First investors don't have loads well not big investors the strategy is as soon as you have enough equity to buy another house you do so halving the required LVR doubles the amount you can buy. Second first home buyer don't need to be able to borrow more they need houses at affordable prices, spending your life and your children's life paying of a mortgage does not sound like a good proposition. That's a major thing wrong with society the attitude "now if I can get it now on credits everything is all good". The property market needs to collapse and the sooner the better, It will mean people no longer think of housing as a sure thing and my think twice about paying ridiculous prices for it, maybe invest in stocks instead, they already outperform housing, but housing is considered "safe", and people may stop charging ridiculous prices for everything else in order to make enough money to cover a basic need like housing.
Yes that is one of the reasons I think our housing market has ponzi characteristics. Using equity to buy additional properties is fine as long as more people keep doing it. But it adds artificial demand by people who otherwise (in a flat or falling market) who wouldn’t be extended the credit to buy the additional home.
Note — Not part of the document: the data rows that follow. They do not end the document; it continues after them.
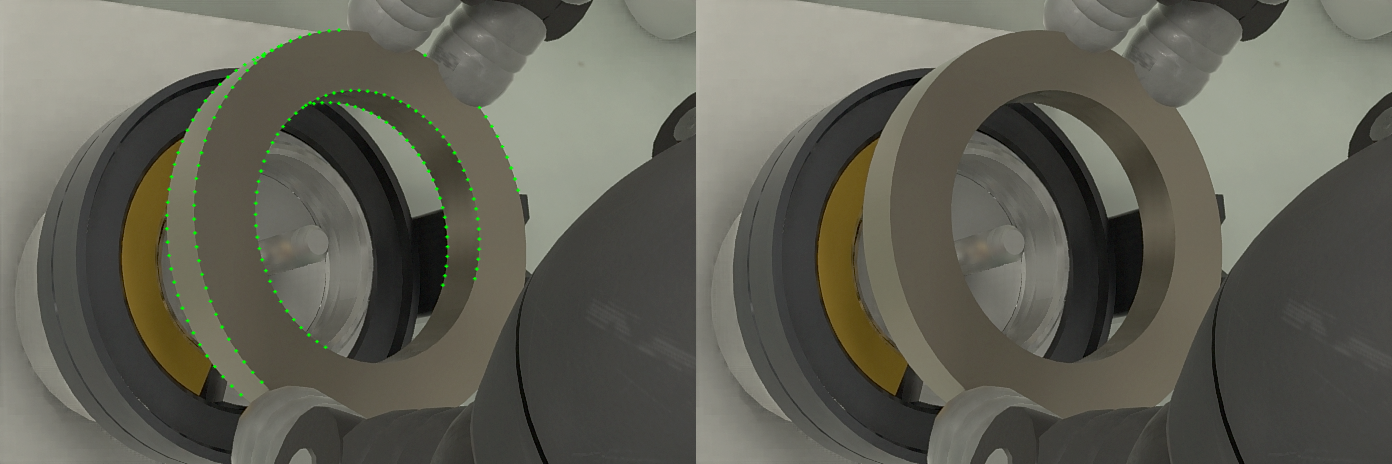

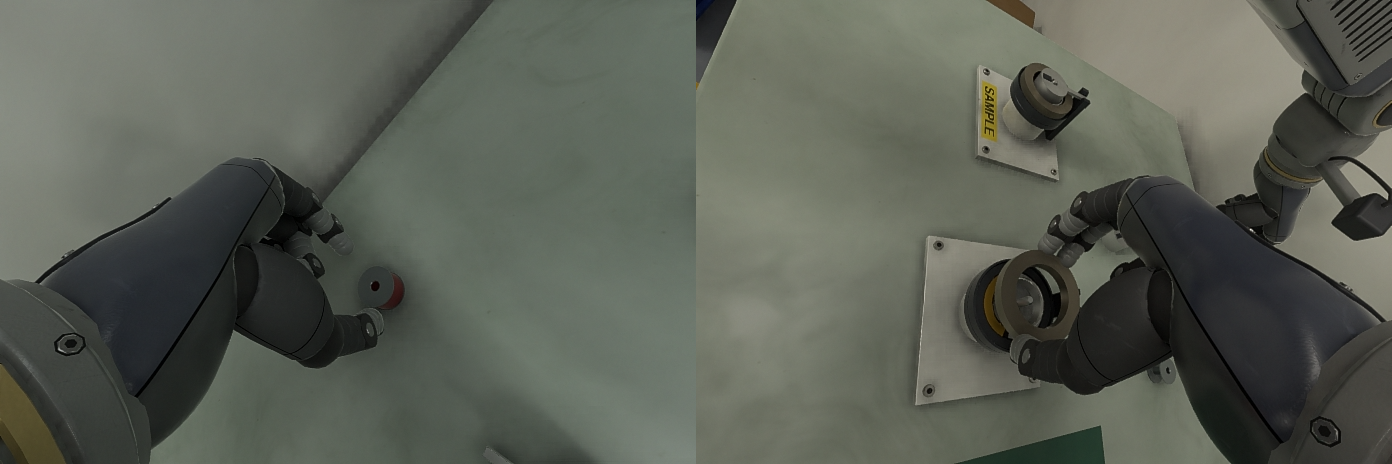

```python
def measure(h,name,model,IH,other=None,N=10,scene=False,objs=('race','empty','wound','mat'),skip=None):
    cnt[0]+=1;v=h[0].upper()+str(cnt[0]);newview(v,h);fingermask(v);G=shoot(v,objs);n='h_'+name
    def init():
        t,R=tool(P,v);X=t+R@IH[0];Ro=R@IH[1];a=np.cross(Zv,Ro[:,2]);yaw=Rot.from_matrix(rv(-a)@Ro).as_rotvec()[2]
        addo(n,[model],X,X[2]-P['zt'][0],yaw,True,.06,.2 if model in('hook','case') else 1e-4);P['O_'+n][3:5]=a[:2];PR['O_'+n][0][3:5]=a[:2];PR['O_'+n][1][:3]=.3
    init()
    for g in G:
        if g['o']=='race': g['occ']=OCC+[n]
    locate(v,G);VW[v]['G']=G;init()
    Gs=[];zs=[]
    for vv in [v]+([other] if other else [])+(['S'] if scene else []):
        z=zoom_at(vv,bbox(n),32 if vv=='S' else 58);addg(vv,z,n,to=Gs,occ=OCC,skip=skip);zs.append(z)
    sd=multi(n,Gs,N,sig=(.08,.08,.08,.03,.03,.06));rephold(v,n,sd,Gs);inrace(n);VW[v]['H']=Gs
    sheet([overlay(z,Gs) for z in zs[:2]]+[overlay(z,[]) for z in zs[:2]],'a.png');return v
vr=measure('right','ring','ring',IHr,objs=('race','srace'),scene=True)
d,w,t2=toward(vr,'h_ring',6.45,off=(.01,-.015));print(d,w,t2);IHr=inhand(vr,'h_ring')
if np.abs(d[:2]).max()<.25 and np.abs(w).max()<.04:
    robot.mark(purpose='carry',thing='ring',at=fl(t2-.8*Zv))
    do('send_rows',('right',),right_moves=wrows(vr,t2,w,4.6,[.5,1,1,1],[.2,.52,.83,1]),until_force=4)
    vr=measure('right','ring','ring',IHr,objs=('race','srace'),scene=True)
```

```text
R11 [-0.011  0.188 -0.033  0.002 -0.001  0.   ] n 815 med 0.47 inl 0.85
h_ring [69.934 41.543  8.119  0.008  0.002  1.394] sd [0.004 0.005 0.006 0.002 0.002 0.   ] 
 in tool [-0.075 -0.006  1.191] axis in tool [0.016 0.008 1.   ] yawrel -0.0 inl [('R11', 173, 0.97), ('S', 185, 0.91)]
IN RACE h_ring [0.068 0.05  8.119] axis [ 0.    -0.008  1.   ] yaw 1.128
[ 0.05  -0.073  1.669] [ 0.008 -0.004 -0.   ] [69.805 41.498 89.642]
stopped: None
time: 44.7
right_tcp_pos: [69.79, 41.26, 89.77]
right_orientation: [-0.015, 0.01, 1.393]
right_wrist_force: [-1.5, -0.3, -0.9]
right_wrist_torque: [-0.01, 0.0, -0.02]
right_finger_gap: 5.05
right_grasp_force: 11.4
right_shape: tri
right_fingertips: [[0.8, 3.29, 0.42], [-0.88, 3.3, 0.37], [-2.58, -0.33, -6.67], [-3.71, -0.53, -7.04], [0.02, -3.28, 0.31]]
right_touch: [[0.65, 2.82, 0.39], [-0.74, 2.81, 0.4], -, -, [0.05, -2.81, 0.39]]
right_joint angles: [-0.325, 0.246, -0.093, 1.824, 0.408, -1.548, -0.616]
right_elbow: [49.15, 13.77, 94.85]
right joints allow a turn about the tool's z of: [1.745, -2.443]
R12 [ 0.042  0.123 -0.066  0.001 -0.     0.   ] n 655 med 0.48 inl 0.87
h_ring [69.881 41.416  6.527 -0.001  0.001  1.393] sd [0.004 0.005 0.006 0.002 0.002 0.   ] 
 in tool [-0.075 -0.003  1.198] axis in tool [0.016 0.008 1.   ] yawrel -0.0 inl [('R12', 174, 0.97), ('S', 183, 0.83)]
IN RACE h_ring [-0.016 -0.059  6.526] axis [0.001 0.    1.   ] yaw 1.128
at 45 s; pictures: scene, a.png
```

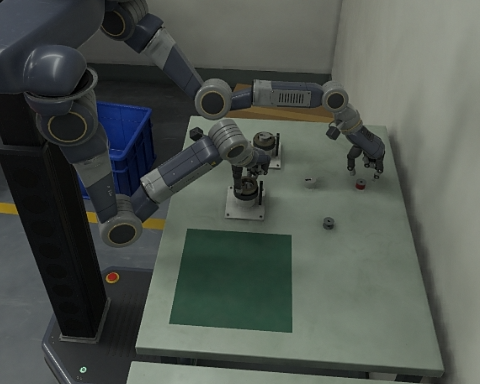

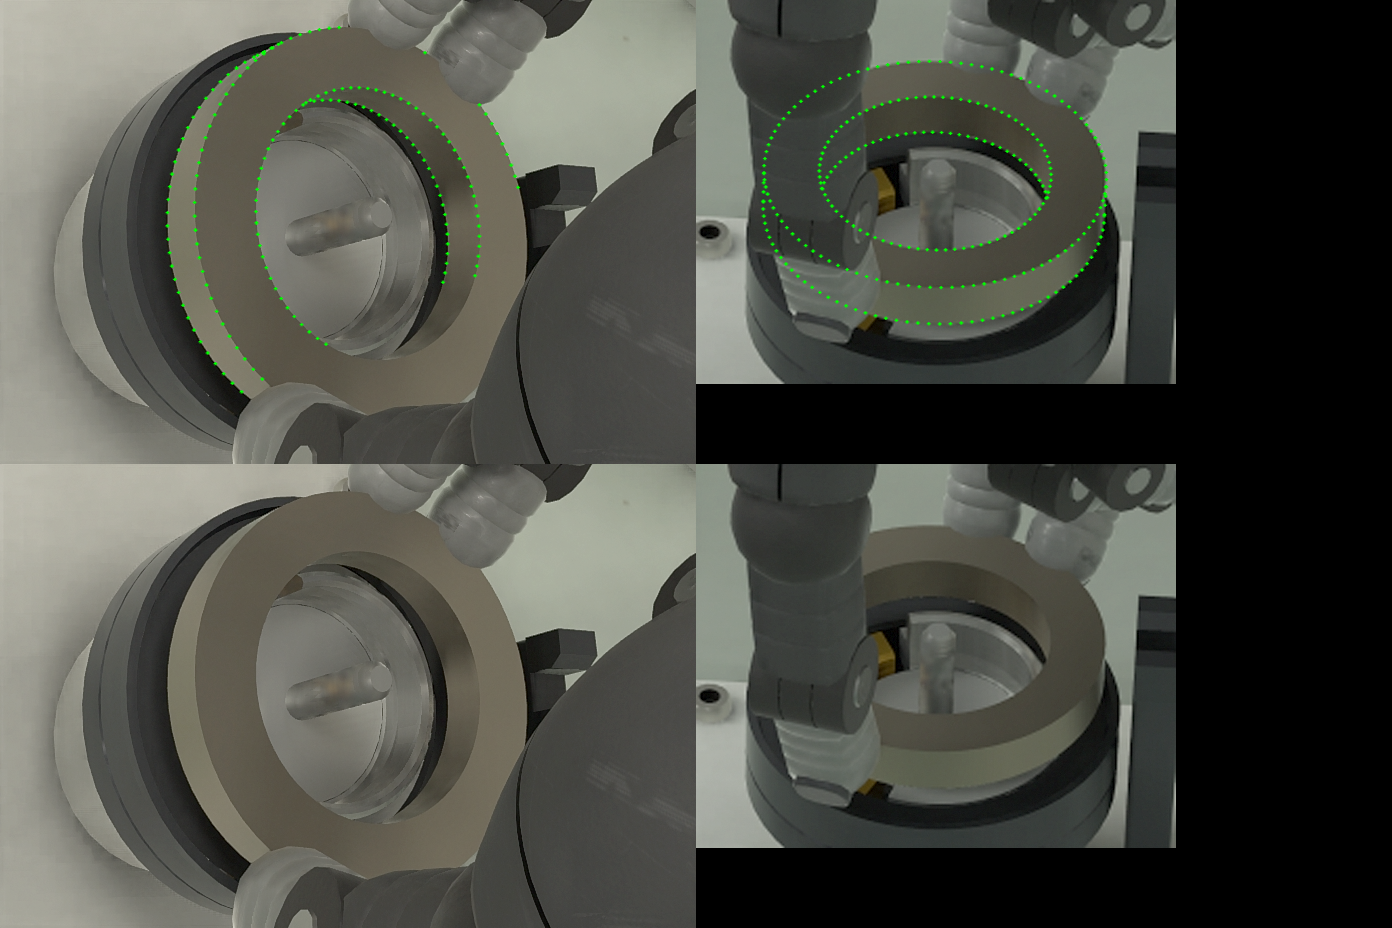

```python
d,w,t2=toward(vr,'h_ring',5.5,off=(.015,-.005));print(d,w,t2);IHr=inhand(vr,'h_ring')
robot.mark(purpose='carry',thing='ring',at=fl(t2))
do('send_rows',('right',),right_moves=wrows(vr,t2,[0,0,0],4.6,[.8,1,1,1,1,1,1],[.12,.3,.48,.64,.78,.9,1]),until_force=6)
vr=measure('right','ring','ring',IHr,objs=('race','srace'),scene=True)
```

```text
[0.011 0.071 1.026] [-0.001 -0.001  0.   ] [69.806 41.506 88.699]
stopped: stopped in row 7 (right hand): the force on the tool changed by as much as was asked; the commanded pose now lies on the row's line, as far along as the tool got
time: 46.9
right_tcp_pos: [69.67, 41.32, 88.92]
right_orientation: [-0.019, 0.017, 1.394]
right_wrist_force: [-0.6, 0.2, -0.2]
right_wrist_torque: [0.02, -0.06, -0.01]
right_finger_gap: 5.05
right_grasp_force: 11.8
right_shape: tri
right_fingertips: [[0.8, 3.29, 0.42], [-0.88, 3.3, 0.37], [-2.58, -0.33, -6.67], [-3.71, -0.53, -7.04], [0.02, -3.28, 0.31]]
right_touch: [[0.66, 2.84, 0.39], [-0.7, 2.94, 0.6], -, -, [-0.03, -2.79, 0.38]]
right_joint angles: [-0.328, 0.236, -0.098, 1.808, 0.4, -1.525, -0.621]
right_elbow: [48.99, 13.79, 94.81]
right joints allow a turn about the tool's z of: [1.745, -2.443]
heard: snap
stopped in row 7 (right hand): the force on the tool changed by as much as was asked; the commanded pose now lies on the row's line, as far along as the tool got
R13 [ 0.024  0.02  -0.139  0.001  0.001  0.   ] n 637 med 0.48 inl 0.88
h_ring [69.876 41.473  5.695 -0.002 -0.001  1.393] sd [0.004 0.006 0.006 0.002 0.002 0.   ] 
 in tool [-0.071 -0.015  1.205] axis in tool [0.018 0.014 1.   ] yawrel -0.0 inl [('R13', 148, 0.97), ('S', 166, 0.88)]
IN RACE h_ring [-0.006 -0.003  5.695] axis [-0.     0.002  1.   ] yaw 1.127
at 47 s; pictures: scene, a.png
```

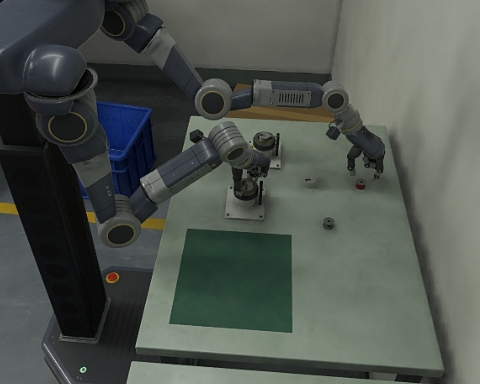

When you think, an investor with 20 properties only needs house prices to increase (on paper) 2% before they can buy another property with a 40% "deposit". That continued participation in the market helps drive up demand, further pressuring price increases and equity growth. Rinse & repeat.
Some of these people will need prices to increase a bit more before they can do the same.
https://www.newshub.co.nz/home/politics/2020/08/the-number-of-propertie…
“The limit to monetary policy is high inflation, the failure of monetary policy is deflation. I’d prefer to be battling the quality problem of re-containing high inflation than the real challenge of battling deflation.”
Whether one agrees or not Orr is being very clear on the outcomes the RBNZ are focused on.
I guess there is collateral damage over shooting or under shooting !
Better the economy runs to hot than to cold, easier to control as he says.
Only if their income goes up. In the 1970s there was stagflation, food and petrol up, wages flat, result, strikes, civil unrest, troubled times.
The Chairman of the Central Monetary Planning Commitariat does not know what else to do. Central planning is like that, correlations go to 1, there is no diversity of options, you must do as you are told and make do with with what you are given. The West has adopted a Sovietisation policy via central banks. We are so indebted we rely on central banks keeping interest rates down. This causes debt to rise, so interest rates must come down further.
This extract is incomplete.